Microresonators pumped in the anomalous GVD regime lead to the excitation of DKS, which arises as a result of the balance between the ${\chi ^{(3)}}$ nonlinearity and dispersion along with the balance between gain and loss [20]. The generation dynamics have been extensively studied, and a variety of states can be accessed by tuning the pump on the blue-detuned side of the cavity and progressively red-detuning the pump frequency, including Turing rolls, modulation instability (MI) states, and multi- and single-soliton states. The soliton states manifest when the pump reaches the red side of the resonance, and the number of solitons circulating in the cavity can progressively be reduced by controlling the pump-cavity detuning, which manifests as discrete steps in the cavity transmission. In addition, an ordered temporal distribution of pulses forms a multi-soliton ensemble known as a soliton crystal [166]. The generated comb bandwidth is largely dependent on the GVD of the microresonator with higher-order dispersion contributing to dispersive-wave generation that can enable bandwidths spanning an octave [167,168].

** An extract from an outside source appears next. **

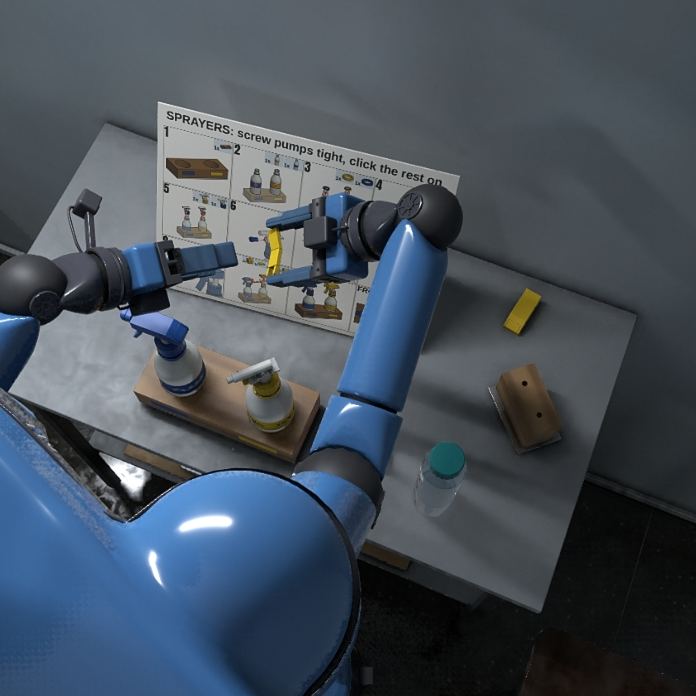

1. Soliton Comb Properties

One of the key efforts in DKS studies has been achieving deterministic generation of a single soliton in a steady state. This is attributed to the fact that different numbers of solitons are associated with different average intracavity powers, leading to a thermo-optically induced shift of resonance position that also depends on the soliton number. To overcome this thermal shift, various approaches have been used to rapidly tune the pump-cavity detuning. One approach uses “power kicking,” where a fast pump power modulation combined with a slow laser scan allows for the pump power to be adjusted as the laser is tuned to resonance, enabling access to the single-soliton state [169]. Similar approaches have been demonstrated using a single-sideband modulator [170]. Another approach uses fast thermal tuning of the cavity resonance using integrated heaters [171], which allow for repeatable single-soliton formation by introducing an abrupt red-shift to the overall slow resonance scan analogous to “backward tuning” to stably access the single-soliton state [172]. Other approaches that have been explored include the use of a pulsed pump [173,174], phase modulation [175], capture and stabilization [176,177], mode interactions [178], the photorefractive effect [179,180], and auxiliary lasers [181].

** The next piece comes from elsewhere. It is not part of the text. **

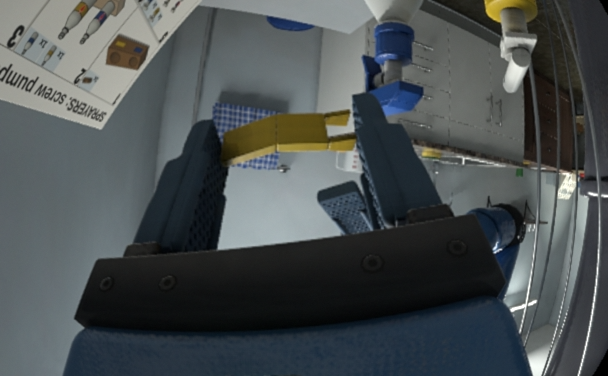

2. Soliton Combs for Communication

In addition to the early work [164,165] mentioned above, studies of BER performance have been done on various Kerr comb states, including Turing rolls, MI, and single soliton, where Turing and single-soliton states show FEC-free error-free operation (${\rm BER}{ \lt 10^{- 9}}$) for a 10 Gbps NRZ signal [182]. Since then, data transmission has been demonstrated with more complex modulation formats, including QPSK and quadrature amplitude modulation. Pfeifle et al. use QPSK with 20 channels and demonstrated capability up to 1.44 Tbps of data transmission [183]. The transmission performance is characterized by selecting individual channels for modulation and detection. In addition, Marin-Palamo et al. have demonstrated 50-Tbps net transmission using 179 comb lines based on interleaving of two DKS combs and 16QAM modulation format (Fig. 8) [184]. Here in addition to the DKS comb in the transmitter, a second DKS comb is used as the local oscillator (LO) in the receiver. Furthermore, using a single 49-GHz soliton crystal comb, Corcoran et al. showed 44.2 Tbps transmission using 64QAM [185]. Alternatively, a hybrid approach combined DKS and EO modulation to increase the comb-line density for high spectral efficiency superchannel transmission [186,187]. Using this approach, Geng et al. have shown 6.885-Tbps transmission [187]. Another approach for creating a superchannel transmission uses lower repetition-rate soliton combs (22.1 GHz) where 50 comb lines are used for 12 Tbps transmission using PM-256QAM [188]. Table 4 summarizes results for several different methods of transmitting data using anomalous-GVD combs.

Fig. 8. (a) Generated single-soliton DKS spectrum. (b) SiN microresonator and cross-section images. (c) Bit-error ratio comparison between DKS comb line and external-cavity laser using 16QAM signal at 40 GBd. Figure adapted by permission from Macmillan Publishers Ltd.: [184].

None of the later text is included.